Back then, nearly 80% of Democratic voters and a majority of Americans overall supported Medicare for All. Now, entrance polls reveal that Democratic voters in all three of the first presidential contests of the 2020 race show strong support for the single-payer insurance option. Back in 2015, seven in 10 Democrats and Democratic-leaning respondents agreed with the statement, "it is the responsibility of the government in Washington to see to it that people have help in paying for doctors and hospital bills." In 2020, health care was the number one issue for voters in all three of the first primary states.

There are strong indications that Medicare for All may even play well in the general election against President Trump, with 50% of swing voters in a Kaiser Family Foundation poll naming health care as the top issue that would make them more likely to vote for the Democratic candidate. About the same number of swing voters back Democrats over Medicare for All specifically as oppose them over the issue.

Although this goes unmentioned in the increasingly hysterical cable news coverage, most House Democrats already support a Medicare for All bill, including several members of the fiscally conservative Blue Dog caucus. Perhaps that's because researchers at Yale and Harvard have found that Medicare for All reduces costs, while a public option — as proposed by Biden, Pete Buttigieg and other moderate candidates challenging Sanders — would make health care more expensive.

"The advantage of Medicare for All, which is much closer to how the rest of the world provides health care to their residents, is that you can achieve universal coverage at a lower cost,"  Larry Levitt, senior vice president for health reform at the Kaiser Family Foundation, explained to CNBC. Medicare for All polls well, Levitt further explained, because "Medicare is a very popular program, so the idea of expanding it to everyone is popular as well."

Mainstream pundits have predictably reacted to Sanders' surge with an epic freakout devoid of any reflection on the material issues underlying his support.

As the Dow Jones Industrial Average dropped more 1,000 points on Monday, Fox Business host Charles Payne blamed Sanders' Nevada win for the selloff. "[T]he Bernie factor is finally rearing its head in the stock market," he insisted. "There's absolutely no doubt."

"This is the first time I think Wall Street has taken Bernie Sanders very seriously," Payne told Fox viewers. "Molina Health, one of the biggest health insurance in this country, is down eight percent.
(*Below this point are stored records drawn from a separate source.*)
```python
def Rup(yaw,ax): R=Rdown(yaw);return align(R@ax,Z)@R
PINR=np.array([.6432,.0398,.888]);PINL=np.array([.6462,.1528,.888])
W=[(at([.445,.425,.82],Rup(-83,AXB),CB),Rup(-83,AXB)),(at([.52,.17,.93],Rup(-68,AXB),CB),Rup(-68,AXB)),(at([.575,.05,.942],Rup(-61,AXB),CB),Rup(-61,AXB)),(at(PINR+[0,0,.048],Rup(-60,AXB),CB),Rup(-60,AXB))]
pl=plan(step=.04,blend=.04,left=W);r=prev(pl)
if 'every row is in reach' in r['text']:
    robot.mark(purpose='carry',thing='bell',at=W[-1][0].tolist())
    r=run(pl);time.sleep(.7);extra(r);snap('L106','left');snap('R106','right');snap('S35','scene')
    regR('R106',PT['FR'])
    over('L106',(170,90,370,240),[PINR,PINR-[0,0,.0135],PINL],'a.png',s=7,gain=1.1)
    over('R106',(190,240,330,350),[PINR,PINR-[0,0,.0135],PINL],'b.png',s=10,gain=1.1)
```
United Health is down over six percent," he explained. "Anthem is down five percent. Hospital stocks are getting hit." Payne's comments come after billionaire hedge fund manager Leon Cooperman told CNBC that he sees Sanders as a "bigger threat [to the stock market] than the coronavirus." Cooperman's over-the-top comparison looks like reasoned analysis in light of MSNBC host Chris Matthews' likening of the Sanders campaign to the Nazi army. (A comparison for which Matthews has apologized.)
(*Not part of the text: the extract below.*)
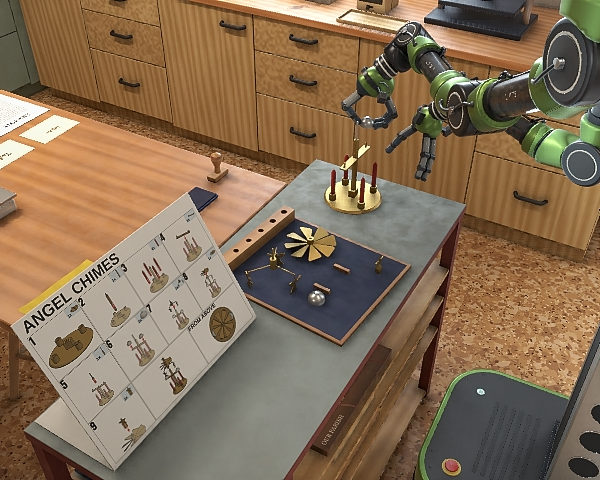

As with Trump's 2015 run, increased media scrutiny of Sanders, although belated, has already proven embarrassing — for the media. Sanders' willingness to call himself a democratic socialist may set him apart in American politics. But as opinion polling repeatedly shows, his signature proposal is hardly out of step with American voters. Any analysis of Sanders' rise or any "electability" argument that treats him as a bizarre "fringe" candidate selling outlandish proposals ignores one blatantly obvious fact: Most Americans agree with him.